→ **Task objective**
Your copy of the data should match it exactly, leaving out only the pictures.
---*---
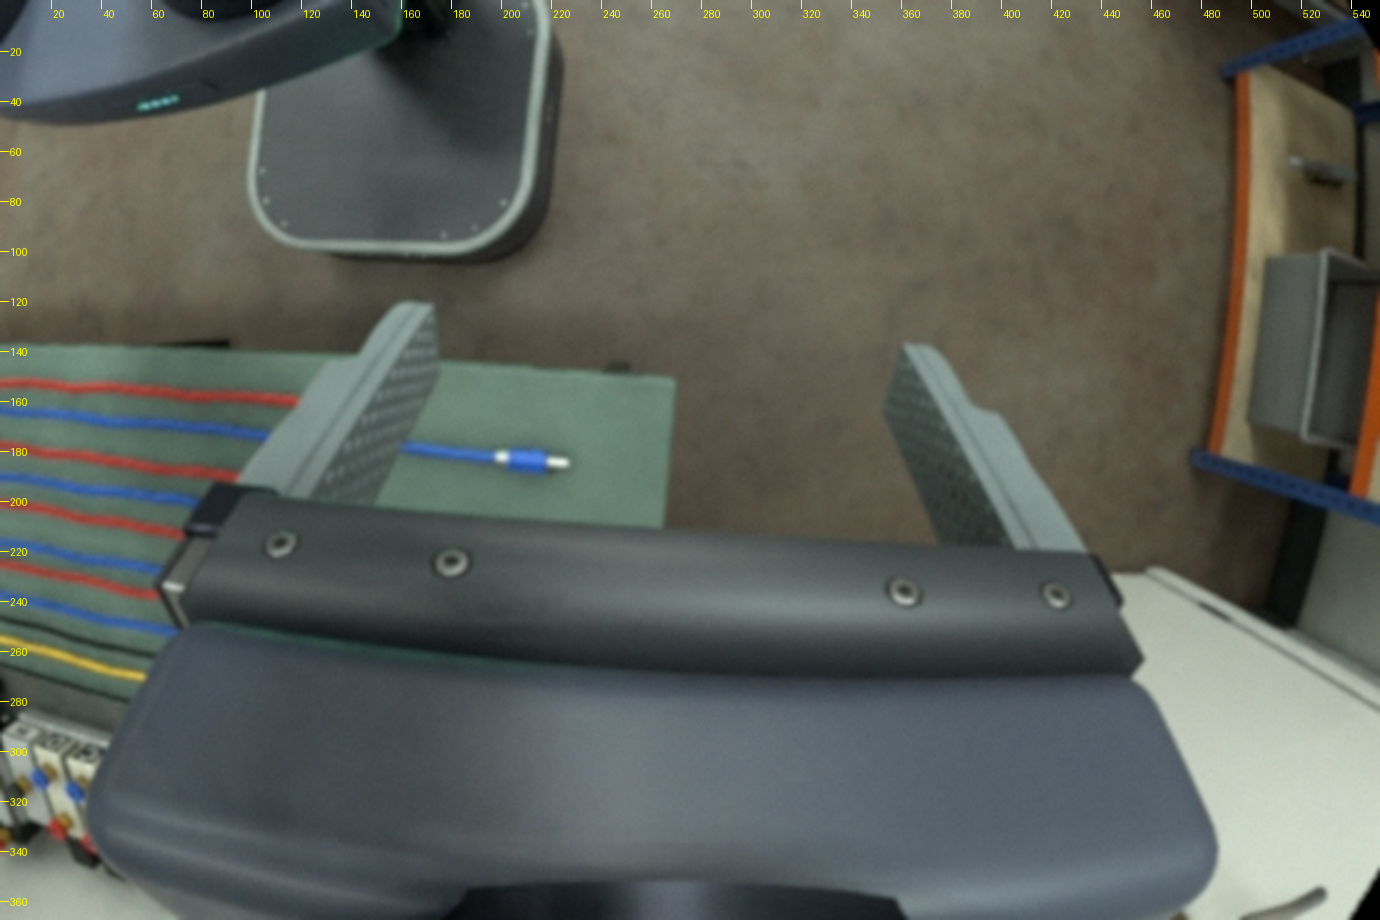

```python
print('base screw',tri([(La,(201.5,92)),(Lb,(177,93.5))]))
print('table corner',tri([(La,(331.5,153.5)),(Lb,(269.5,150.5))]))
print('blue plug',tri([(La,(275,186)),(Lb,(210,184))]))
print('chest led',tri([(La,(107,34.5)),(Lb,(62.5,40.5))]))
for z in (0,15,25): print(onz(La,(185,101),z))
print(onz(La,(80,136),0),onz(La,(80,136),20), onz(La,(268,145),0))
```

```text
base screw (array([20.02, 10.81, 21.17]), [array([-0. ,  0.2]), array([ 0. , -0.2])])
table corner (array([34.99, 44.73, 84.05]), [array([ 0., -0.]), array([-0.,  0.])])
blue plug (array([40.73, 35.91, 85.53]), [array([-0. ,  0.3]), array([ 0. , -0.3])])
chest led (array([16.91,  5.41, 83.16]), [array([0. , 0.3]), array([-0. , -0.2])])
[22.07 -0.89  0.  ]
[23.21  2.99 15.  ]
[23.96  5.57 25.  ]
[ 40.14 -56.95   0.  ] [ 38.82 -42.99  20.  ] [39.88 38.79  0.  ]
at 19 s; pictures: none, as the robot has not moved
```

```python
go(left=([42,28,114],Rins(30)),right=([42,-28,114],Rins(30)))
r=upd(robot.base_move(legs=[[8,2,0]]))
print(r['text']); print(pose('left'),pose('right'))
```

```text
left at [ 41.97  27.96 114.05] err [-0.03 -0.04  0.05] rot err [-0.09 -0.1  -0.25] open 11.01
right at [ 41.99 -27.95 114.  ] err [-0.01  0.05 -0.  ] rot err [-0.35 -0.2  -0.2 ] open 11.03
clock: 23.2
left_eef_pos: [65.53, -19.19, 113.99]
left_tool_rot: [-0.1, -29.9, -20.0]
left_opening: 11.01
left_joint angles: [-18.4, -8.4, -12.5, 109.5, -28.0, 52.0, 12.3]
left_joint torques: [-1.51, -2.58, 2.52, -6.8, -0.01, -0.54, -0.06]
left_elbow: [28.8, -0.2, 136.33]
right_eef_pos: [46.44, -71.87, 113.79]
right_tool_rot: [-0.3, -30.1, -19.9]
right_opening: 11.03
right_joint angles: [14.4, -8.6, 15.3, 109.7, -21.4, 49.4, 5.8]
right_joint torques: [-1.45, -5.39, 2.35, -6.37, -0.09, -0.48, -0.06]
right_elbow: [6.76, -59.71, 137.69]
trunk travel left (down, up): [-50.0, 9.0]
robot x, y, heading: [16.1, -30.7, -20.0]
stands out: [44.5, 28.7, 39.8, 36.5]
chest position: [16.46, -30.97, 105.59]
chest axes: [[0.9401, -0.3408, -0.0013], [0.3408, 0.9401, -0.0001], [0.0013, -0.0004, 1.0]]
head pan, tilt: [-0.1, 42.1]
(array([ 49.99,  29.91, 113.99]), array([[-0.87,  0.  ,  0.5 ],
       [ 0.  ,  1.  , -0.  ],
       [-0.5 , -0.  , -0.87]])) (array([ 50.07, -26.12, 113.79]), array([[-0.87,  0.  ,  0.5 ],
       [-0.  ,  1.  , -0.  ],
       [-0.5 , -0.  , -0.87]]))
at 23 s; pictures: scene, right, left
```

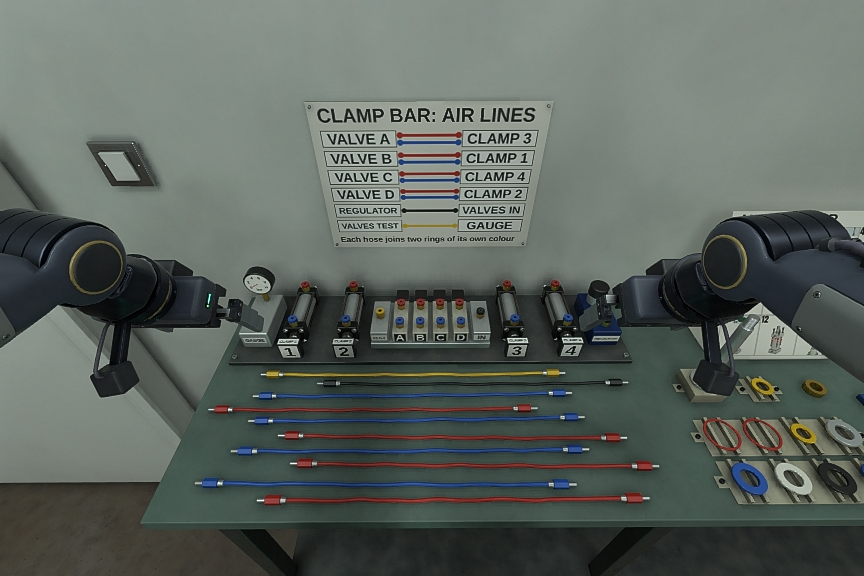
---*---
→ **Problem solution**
```python
print('base screw',tri([(La,(201.5,92)),(Lb,(177,93.5))]))
print('table corner',tri([(La,(331.5,153.5)),(Lb,(269.5,150.5))]))
print('blue plug',tri([(La,(275,186)),(Lb,(210,184))]))
print('chest led',tri([(La,(107,34.5)),(Lb,(62.5,40.5))]))
for z in (0,15,25): print(onz(La,(185,101),z))
print(onz(La,(80,136),0),onz(La,(80,136),20), onz(La,(268,145),0))
```

```text
base screw (array([20.02, 10.81, 21.17]), [array([-0. ,  0.2]), array([ 0. , -0.2])])
table corner (array([34.99, 44.73, 84.05]), [array([ 0., -0.]), array([-0.,  0.])])
blue plug (array([40.73, 35.91, 85.53]), [array([-0. ,  0.3]), array([ 0. , -0.3])])
chest led (array([16.91,  5.41, 83.16]), [array([0. , 0.3]), array([-0. , -0.2])])
[22.07 -0.89  0.  ]
[23.21  2.99 15.  ]
[23.96  5.57 25.  ]
[ 40.14 -56.95   0.  ] [ 38.82 -42.99  20.  ] [39.88 38.79  0.  ]
at 19 s; pictures: none, as the robot has not moved
```

```python
go(left=([42,28,114],Rins(30)),right=([42,-28,114],Rins(30)))
r=upd(robot.base_move(legs=[[8,2,0]]))
print(r['text']); print(pose('left'),pose('right'))
```

```text
left at [ 41.97  27.96 114.05] err [-0.03 -0.04  0.05] rot err [-0.09 -0.1  -0.25] open 11.01
right at [ 41.99 -27.95 114.  ] err [-0.01  0.05 -0.  ] rot err [-0.35 -0.2  -0.2 ] open 11.03
clock: 23.2
left_eef_pos: [65.53, -19.19, 113.99]
left_tool_rot: [-0.1, -29.9, -20.0]
left_opening: 11.01
left_joint angles: [-18.4, -8.4, -12.5, 109.5, -28.0, 52.0, 12.3]
left_joint torques: [-1.51, -2.58, 2.52, -6.8, -0.01, -0.54, -0.06]
left_elbow: [28.8, -0.2, 136.33]
right_eef_pos: [46.44, -71.87, 113.79]
right_tool_rot: [-0.3, -30.1, -19.9]
right_opening: 11.03
right_joint angles: [14.4, -8.6, 15.3, 109.7, -21.4, 49.4, 5.8]
right_joint torques: [-1.45, -5.39, 2.35, -6.37, -0.09, -0.48, -0.06]
right_elbow: [6.76, -59.71, 137.69]
trunk travel left (down, up): [-50.0, 9.0]
robot x, y, heading: [16.1, -30.7, -20.0]
stands out: [44.5, 28.7, 39.8, 36.5]
chest position: [16.46, -30.97, 105.59]
chest axes: [[0.9401, -0.3408, -0.0013], [0.3408, 0.9401, -0.0001], [0.0013, -0.0004, 1.0]]
head pan, tilt: [-0.1, 42.1]
(array([ 49.99,  29.91, 113.99]), array([[-0.87,  0.  ,  0.5 ],
       [ 0.  ,  1.  , -0.  ],
       [-0.5 , -0.  , -0.87]])) (array([ 50.07, -26.12, 113.79]), array([[-0.87,  0.  ,  0.5 ],
       [-0.  ,  1.  , -0.  ],
       [-0.5 , -0.  , -0.87]]))
at 23 s; pictures: scene, right, left
```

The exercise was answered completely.